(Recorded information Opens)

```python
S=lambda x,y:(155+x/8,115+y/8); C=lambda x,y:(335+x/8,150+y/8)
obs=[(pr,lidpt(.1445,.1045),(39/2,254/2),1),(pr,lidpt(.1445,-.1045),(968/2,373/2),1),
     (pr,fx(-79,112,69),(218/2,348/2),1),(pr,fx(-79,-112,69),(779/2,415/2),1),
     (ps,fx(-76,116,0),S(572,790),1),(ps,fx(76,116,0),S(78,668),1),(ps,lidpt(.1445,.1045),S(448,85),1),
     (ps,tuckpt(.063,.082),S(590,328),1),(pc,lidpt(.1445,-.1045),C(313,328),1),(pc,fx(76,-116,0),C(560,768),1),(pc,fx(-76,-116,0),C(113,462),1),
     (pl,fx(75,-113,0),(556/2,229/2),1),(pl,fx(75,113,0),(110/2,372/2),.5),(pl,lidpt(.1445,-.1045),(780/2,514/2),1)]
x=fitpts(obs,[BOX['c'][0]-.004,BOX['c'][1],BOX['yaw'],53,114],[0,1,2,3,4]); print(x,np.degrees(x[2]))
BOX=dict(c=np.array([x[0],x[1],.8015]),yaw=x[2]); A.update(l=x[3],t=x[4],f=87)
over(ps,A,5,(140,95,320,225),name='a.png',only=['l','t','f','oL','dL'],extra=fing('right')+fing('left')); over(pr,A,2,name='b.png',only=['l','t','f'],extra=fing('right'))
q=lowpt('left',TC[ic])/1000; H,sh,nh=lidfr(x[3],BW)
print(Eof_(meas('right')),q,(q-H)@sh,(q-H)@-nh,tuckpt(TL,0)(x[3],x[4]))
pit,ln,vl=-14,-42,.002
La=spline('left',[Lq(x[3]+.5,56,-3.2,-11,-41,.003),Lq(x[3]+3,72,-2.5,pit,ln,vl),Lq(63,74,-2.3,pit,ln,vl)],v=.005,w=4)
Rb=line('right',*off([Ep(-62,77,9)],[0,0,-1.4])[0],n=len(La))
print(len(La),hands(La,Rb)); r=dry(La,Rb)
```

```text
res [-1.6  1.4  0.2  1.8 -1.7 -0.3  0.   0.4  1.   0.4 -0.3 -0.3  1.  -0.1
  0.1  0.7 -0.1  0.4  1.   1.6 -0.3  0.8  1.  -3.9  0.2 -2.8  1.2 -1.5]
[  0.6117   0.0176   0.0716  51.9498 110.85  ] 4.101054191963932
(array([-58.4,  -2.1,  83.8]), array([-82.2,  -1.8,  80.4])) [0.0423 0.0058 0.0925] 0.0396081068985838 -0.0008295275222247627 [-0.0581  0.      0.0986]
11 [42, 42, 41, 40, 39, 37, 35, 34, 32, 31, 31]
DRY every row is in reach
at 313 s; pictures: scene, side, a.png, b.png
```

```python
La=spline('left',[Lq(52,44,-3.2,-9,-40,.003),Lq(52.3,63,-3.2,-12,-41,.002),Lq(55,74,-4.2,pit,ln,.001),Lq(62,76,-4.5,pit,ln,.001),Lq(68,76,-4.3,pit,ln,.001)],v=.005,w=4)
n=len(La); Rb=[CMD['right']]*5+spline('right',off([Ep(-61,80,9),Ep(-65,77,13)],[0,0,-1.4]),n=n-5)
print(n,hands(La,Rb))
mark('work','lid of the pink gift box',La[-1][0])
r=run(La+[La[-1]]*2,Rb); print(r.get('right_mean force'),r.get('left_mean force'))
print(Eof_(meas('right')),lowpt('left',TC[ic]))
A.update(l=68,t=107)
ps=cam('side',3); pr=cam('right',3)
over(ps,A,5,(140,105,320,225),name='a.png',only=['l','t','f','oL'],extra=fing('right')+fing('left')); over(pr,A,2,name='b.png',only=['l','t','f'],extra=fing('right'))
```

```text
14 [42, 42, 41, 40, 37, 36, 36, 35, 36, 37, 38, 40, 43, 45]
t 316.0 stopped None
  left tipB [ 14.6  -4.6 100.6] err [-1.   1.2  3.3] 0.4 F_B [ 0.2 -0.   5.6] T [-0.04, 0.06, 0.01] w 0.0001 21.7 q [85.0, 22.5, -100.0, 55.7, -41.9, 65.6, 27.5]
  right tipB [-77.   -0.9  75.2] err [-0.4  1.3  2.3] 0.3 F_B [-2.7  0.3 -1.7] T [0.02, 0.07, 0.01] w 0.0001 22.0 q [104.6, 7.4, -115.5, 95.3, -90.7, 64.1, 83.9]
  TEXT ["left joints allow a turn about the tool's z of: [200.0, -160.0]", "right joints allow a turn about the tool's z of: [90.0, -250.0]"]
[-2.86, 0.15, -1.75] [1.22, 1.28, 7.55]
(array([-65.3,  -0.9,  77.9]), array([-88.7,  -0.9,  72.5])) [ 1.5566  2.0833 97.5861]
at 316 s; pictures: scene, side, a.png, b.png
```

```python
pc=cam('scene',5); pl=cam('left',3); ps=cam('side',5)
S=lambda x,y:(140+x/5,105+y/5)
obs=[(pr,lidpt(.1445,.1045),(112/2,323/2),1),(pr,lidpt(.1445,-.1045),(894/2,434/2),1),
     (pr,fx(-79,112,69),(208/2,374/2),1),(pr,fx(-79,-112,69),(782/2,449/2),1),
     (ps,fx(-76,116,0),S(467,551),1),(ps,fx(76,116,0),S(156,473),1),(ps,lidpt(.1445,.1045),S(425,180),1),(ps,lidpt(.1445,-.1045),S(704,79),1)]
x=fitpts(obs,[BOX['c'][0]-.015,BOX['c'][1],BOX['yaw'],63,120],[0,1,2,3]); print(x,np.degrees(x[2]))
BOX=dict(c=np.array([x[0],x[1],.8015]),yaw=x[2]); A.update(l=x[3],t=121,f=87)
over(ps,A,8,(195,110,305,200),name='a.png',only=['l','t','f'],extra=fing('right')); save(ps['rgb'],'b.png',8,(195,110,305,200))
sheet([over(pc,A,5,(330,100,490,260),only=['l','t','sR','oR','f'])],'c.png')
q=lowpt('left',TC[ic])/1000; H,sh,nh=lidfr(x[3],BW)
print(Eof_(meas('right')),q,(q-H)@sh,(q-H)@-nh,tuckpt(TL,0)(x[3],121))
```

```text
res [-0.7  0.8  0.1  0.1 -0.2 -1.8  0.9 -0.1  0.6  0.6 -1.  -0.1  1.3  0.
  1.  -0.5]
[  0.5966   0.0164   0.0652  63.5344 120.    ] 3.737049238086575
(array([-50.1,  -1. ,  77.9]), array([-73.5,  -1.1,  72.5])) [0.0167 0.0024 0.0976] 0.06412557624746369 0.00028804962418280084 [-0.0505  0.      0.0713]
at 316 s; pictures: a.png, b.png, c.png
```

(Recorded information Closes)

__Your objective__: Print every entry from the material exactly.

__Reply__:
```python
S=lambda x,y:(155+x/8,115+y/8); C=lambda x,y:(335+x/8,150+y/8)
obs=[(pr,lidpt(.1445,.1045),(39/2,254/2),1),(pr,lidpt(.1445,-.1045),(968/2,373/2),1),
     (pr,fx(-79,112,69),(218/2,348/2),1),(pr,fx(-79,-112,69),(779/2,415/2),1),
     (ps,fx(-76,116,0),S(572,790),1),(ps,fx(76,116,0),S(78,668),1),(ps,lidpt(.1445,.1045),S(448,85),1),
     (ps,tuckpt(.063,.082),S(590,328),1),(pc,lidpt(.1445,-.1045),C(313,328),1),(pc,fx(76,-116,0),C(560,768),1),(pc,fx(-76,-116,0),C(113,462),1),
     (pl,fx(75,-113,0),(556/2,229/2),1),(pl,fx(75,113,0),(110/2,372/2),.5),(pl,lidpt(.1445,-.1045),(780/2,514/2),1)]
x=fitpts(obs,[BOX['c'][0]-.004,BOX['c'][1],BOX['yaw'],53,114],[0,1,2,3,4]); print(x,np.degrees(x[2]))
BOX=dict(c=np.array([x[0],x[1],.8015]),yaw=x[2]); A.update(l=x[3],t=x[4],f=87)
over(ps,A,5,(140,95,320,225),name='a.png',only=['l','t','f','oL','dL'],extra=fing('right')+fing('left')); over(pr,A,2,name='b.png',only=['l','t','f'],extra=fing('right'))
q=lowpt('left',TC[ic])/1000; H,sh,nh=lidfr(x[3],BW)
print(Eof_(meas('right')),q,(q-H)@sh,(q-H)@-nh,tuckpt(TL,0)(x[3],x[4]))
pit,ln,vl=-14,-42,.002
La=spline('left',[Lq(x[3]+.5,56,-3.2,-11,-41,.003),Lq(x[3]+3,72,-2.5,pit,ln,vl),Lq(63,74,-2.3,pit,ln,vl)],v=.005,w=4)
Rb=line('right',*off([Ep(-62,77,9)],[0,0,-1.4])[0],n=len(La))
print(len(La),hands(La,Rb)); r=dry(La,Rb)
```

```text
res [-1.6  1.4  0.2  1.8 -1.7 -0.3  0.   0.4  1.   0.4 -0.3 -0.3  1.  -0.1
  0.1  0.7 -0.1  0.4  1.   1.6 -0.3  0.8  1.  -3.9  0.2 -2.8  1.2 -1.5]
[  0.6117   0.0176   0.0716  51.9498 110.85  ] 4.101054191963932
(array([-58.4,  -2.1,  83.8]), array([-82.2,  -1.8,  80.4])) [0.0423 0.0058 0.0925] 0.0396081068985838 -0.0008295275222247627 [-0.0581  0.      0.0986]
11 [42, 42, 41, 40, 39, 37, 35, 34, 32, 31, 31]
DRY every row is in reach
at 313 s; pictures: scene, side, a.png, b.png
```

```python
La=spline('left',[Lq(52,44,-3.2,-9,-40,.003),Lq(52.3,63,-3.2,-12,-41,.002),Lq(55,74,-4.2,pit,ln,.001),Lq(62,76,-4.5,pit,ln,.001),Lq(68,76,-4.3,pit,ln,.001)],v=.005,w=4)
n=len(La); Rb=[CMD['right']]*5+spline('right',off([Ep(-61,80,9),Ep(-65,77,13)],[0,0,-1.4]),n=n-5)
print(n,hands(La,Rb))
mark('work','lid of the pink gift box',La[-1][0])
r=run(La+[La[-1]]*2,Rb); print(r.get('right_mean force'),r.get('left_mean force'))
print(Eof_(meas('right')),lowpt('left',TC[ic]))
A.update(l=68,t=107)
ps=cam('side',3); pr=cam('right',3)
over(ps,A,5,(140,105,320,225),name='a.png',only=['l','t','f','oL'],extra=fing('right')+fing('left')); over(pr,A,2,name='b.png',only=['l','t','f'],extra=fing('right'))
```

```text
14 [42, 42, 41, 40, 37, 36, 36, 35, 36, 37, 38, 40, 43, 45]
t 316.0 stopped None
  left tipB [ 14.6  -4.6 100.6] err [-1.   1.2  3.3] 0.4 F_B [ 0.2 -0.   5.6] T [-0.04, 0.06, 0.01] w 0.0001 21.7 q [85.0, 22.5, -100.0, 55.7, -41.9, 65.6, 27.5]
  right tipB [-77.   -0.9  75.2] err [-0.4  1.3  2.3] 0.3 F_B [-2.7  0.3 -1.7] T [0.02, 0.07, 0.01] w 0.0001 22.0 q [104.6, 7.4, -115.5, 95.3, -90.7, 64.1, 83.9]
  TEXT ["left joints allow a turn about the tool's z of: [200.0, -160.0]", "right joints allow a turn about the tool's z of: [90.0, -250.0]"]
[-2.86, 0.15, -1.75] [1.22, 1.28, 7.55]
(array([-65.3,  -0.9,  77.9]), array([-88.7,  -0.9,  72.5])) [ 1.5566  2.0833 97.5861]
at 316 s; pictures: scene, side, a.png, b.png
```

```python
pc=cam('scene',5); pl=cam('left',3); ps=cam('side',5)
S=lambda x,y:(140+x/5,105+y/5)
obs=[(pr,lidpt(.1445,.1045),(112/2,323/2),1),(pr,lidpt(.1445,-.1045),(894/2,434/2),1),
     (pr,fx(-79,112,69),(208/2,374/2),1),(pr,fx(-79,-112,69),(782/2,449/2),1),
     (ps,fx(-76,116,0),S(467,551),1),(ps,fx(76,116,0),S(156,473),1),(ps,lidpt(.1445,.1045),S(425,180),1),(ps,lidpt(.1445,-.1045),S(704,79),1)]
x=fitpts(obs,[BOX['c'][0]-.015,BOX['c'][1],BOX['yaw'],63,120],[0,1,2,3]); print(x,np.degrees(x[2]))
BOX=dict(c=np.array([x[0],x[1],.8015]),yaw=x[2]); A.update(l=x[3],t=121,f=87)
over(ps,A,8,(195,110,305,200),name='a.png',only=['l','t','f'],extra=fing('right')); save(ps['rgb'],'b.png',8,(195,110,305,200))
sheet([over(pc,A,5,(330,100,490,260),only=['l','t','sR','oR','f'])],'c.png')
q=lowpt('left',TC[ic])/1000; H,sh,nh=lidfr(x[3],BW)
print(Eof_(meas('right')),q,(q-H)@sh,(q-H)@-nh,tuckpt(TL,0)(x[3],121))
```

```text
res [-0.7  0.8  0.1  0.1 -0.2 -1.8  0.9 -0.1  0.6  0.6 -1.  -0.1  1.3  0.
  1.  -0.5]
[  0.5966   0.0164   0.0652  63.5344 120.    ] 3.737049238086575
(array([-50.1,  -1. ,  77.9]), array([-73.5,  -1.1,  72.5])) [0.0167 0.0024 0.0976] 0.06412557624746369 0.00028804962418280084 [-0.0505  0.      0.0713]
at 316 s; pictures: a.png, b.png, c.png
```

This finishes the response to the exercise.